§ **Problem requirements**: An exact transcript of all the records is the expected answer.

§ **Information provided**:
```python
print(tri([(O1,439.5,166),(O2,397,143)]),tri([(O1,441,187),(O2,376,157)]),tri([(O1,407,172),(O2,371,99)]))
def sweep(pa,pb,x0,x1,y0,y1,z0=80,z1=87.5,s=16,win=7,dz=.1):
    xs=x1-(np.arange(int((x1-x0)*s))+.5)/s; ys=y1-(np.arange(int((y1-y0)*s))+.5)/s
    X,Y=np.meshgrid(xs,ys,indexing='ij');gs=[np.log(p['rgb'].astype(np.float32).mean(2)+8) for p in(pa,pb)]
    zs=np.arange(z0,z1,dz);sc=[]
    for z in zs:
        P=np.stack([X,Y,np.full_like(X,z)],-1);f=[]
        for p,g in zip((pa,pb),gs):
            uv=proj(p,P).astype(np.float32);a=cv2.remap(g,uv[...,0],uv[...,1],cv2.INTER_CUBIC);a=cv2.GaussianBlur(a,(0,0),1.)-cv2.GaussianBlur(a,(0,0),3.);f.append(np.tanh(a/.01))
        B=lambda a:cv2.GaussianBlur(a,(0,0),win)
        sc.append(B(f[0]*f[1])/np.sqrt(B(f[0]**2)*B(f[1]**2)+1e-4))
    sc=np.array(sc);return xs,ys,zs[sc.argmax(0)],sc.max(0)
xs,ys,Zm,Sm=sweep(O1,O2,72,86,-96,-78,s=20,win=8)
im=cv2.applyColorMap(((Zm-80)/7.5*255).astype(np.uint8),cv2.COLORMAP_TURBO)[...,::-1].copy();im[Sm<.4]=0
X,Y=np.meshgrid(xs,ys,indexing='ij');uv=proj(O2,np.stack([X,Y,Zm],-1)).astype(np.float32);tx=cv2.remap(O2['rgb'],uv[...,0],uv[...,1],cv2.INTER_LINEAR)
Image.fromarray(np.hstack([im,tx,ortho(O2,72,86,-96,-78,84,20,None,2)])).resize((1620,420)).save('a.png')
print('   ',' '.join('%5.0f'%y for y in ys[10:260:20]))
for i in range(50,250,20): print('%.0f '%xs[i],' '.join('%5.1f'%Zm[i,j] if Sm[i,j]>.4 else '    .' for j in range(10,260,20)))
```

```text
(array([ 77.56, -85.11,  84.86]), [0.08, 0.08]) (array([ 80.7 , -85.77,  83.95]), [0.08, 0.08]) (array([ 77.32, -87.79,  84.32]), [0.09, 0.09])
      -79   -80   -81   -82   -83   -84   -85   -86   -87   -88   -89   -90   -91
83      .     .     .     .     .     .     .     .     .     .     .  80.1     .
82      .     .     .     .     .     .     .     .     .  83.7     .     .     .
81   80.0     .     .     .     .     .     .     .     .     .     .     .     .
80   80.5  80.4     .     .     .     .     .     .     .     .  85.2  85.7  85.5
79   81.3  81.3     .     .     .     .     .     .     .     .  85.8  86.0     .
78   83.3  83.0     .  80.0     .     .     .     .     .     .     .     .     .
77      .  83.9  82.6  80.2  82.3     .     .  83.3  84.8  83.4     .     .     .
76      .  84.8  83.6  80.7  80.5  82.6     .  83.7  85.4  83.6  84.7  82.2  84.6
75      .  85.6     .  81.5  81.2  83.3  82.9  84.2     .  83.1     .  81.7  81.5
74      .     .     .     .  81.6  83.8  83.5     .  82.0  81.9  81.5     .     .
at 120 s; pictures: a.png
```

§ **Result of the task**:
```python
print(tri([(O1,439.5,166),(O2,397,143)]),tri([(O1,441,187),(O2,376,157)]),tri([(O1,407,172),(O2,371,99)]))
def sweep(pa,pb,x0,x1,y0,y1,z0=80,z1=87.5,s=16,win=7,dz=.1):
    xs=x1-(np.arange(int((x1-x0)*s))+.5)/s; ys=y1-(np.arange(int((y1-y0)*s))+.5)/s
    X,Y=np.meshgrid(xs,ys,indexing='ij');gs=[np.log(p['rgb'].astype(np.float32).mean(2)+8) for p in(pa,pb)]
    zs=np.arange(z0,z1,dz);sc=[]
    for z in zs:
        P=np.stack([X,Y,np.full_like(X,z)],-1);f=[]
        for p,g in zip((pa,pb),gs):
            uv=proj(p,P).astype(np.float32);a=cv2.remap(g,uv[...,0],uv[...,1],cv2.INTER_CUBIC);a=cv2.GaussianBlur(a,(0,0),1.)-cv2.GaussianBlur(a,(0,0),3.);f.append(np.tanh(a/.01))
        B=lambda a:cv2.GaussianBlur(a,(0,0),win)
        sc.append(B(f[0]*f[1])/np.sqrt(B(f[0]**2)*B(f[1]**2)+1e-4))
    sc=np.array(sc);return xs,ys,zs[sc.argmax(0)],sc.max(0)
xs,ys,Zm,Sm=sweep(O1,O2,72,86,-96,-78,s=20,win=8)
im=cv2.applyColorMap(((Zm-80)/7.5*255).astype(np.uint8),cv2.COLORMAP_TURBO)[...,::-1].copy();im[Sm<.4]=0
X,Y=np.meshgrid(xs,ys,indexing='ij');uv=proj(O2,np.stack([X,Y,Zm],-1)).astype(np.float32);tx=cv2.remap(O2['rgb'],uv[...,0],uv[...,1],cv2.INTER_LINEAR)
Image.fromarray(np.hstack([im,tx,ortho(O2,72,86,-96,-78,84,20,None,2)])).resize((1620,420)).save('a.png')
print('   ',' '.join('%5.0f'%y for y in ys[10:260:20]))
for i in range(50,250,20): print('%.0f '%xs[i],' '.join('%5.1f'%Zm[i,j] if Sm[i,j]>.4 else '    .' for j in range(10,260,20)))
```

```text
(array([ 77.56, -85.11,  84.86]), [0.08, 0.08]) (array([ 80.7 , -85.77,  83.95]), [0.08, 0.08]) (array([ 77.32, -87.79,  84.32]), [0.09, 0.09])
      -79   -80   -81   -82   -83   -84   -85   -86   -87   -88   -89   -90   -91
83      .     .     .     .     .     .     .     .     .     .     .  80.1     .
82      .     .     .     .     .     .     .     .     .  83.7     .     .     .
81   80.0     .     .     .     .     .     .     .     .     .     .     .     .
80   80.5  80.4     .     .     .     .     .     .     .     .  85.2  85.7  85.5
79   81.3  81.3     .     .     .     .     .     .     .     .  85.8  86.0     .
78   83.3  83.0     .  80.0     .     .     .     .     .     .     .     .     .
77      .  83.9  82.6  80.2  82.3     .     .  83.3  84.8  83.4     .     .     .
76      .  84.8  83.6  80.7  80.5  82.6     .  83.7  85.4  83.6  84.7  82.2  84.6
75      .  85.6     .  81.5  81.2  83.3  82.9  84.2     .  83.1     .  81.7  81.5
74      .     .     .     .  81.6  83.8  83.5     .  82.0  81.9  81.5     .     .
at 120 s; pictures: a.png
```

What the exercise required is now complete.